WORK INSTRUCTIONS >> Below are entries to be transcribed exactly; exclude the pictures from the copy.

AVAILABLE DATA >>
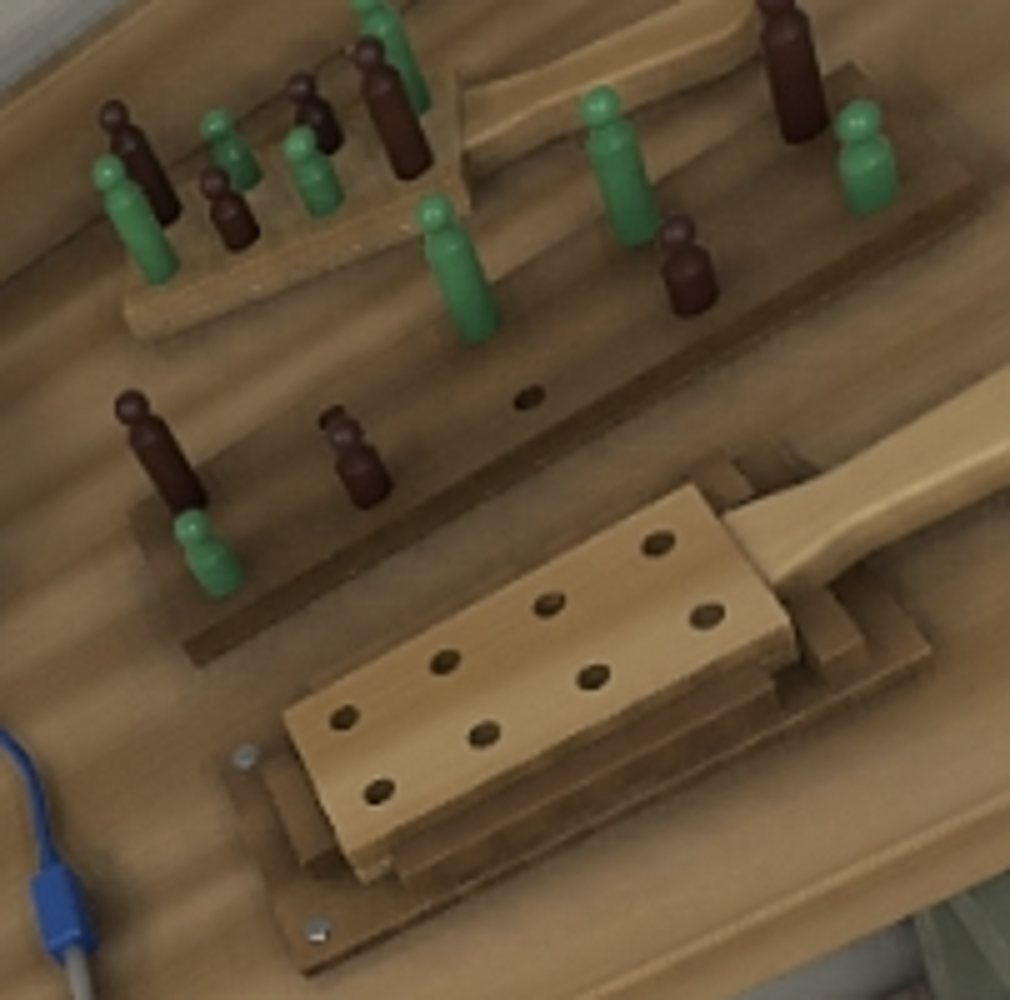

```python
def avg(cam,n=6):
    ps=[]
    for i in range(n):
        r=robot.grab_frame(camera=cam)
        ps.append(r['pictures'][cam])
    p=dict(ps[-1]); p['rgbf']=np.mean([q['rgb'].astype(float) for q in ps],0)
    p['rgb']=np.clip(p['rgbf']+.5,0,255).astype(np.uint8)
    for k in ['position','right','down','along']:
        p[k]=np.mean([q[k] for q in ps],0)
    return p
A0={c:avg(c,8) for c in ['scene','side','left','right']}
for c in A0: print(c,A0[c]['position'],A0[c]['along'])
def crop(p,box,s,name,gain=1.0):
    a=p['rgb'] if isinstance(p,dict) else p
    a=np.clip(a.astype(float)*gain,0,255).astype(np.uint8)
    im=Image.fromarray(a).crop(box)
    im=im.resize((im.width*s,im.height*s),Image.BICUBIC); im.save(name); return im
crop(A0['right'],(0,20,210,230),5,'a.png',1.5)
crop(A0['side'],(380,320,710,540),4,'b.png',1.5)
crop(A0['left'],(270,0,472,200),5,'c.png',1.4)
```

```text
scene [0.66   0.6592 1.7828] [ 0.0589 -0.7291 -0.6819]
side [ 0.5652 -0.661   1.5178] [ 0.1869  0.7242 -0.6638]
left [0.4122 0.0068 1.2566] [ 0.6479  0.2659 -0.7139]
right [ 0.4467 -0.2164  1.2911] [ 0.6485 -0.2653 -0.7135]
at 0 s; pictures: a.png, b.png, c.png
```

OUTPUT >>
```python
def avg(cam,n=6):
    ps=[]
    for i in range(n):
        r=robot.grab_frame(camera=cam)
        ps.append(r['pictures'][cam])
    p=dict(ps[-1]); p['rgbf']=np.mean([q['rgb'].astype(float) for q in ps],0)
    p['rgb']=np.clip(p['rgbf']+.5,0,255).astype(np.uint8)
    for k in ['position','right','down','along']:
        p[k]=np.mean([q[k] for q in ps],0)
    return p
A0={c:avg(c,8) for c in ['scene','side','left','right']}
for c in A0: print(c,A0[c]['position'],A0[c]['along'])
def crop(p,box,s,name,gain=1.0):
    a=p['rgb'] if isinstance(p,dict) else p
    a=np.clip(a.astype(float)*gain,0,255).astype(np.uint8)
    im=Image.fromarray(a).crop(box)
    im=im.resize((im.width*s,im.height*s),Image.BICUBIC); im.save(name); return im
crop(A0['right'],(0,20,210,230),5,'a.png',1.5)
crop(A0['side'],(380,320,710,540),4,'b.png',1.5)
crop(A0['left'],(270,0,472,200),5,'c.png',1.4)
```

```text
scene [0.66   0.6592 1.7828] [ 0.0589 -0.7291 -0.6819]
side [ 0.5652 -0.661   1.5178] [ 0.1869  0.7242 -0.6638]
left [0.4122 0.0068 1.2566] [ 0.6479  0.2659 -0.7139]
right [ 0.4467 -0.2164  1.2911] [ 0.6485 -0.2653 -0.7135]
at 0 s; pictures: a.png, b.png, c.png
```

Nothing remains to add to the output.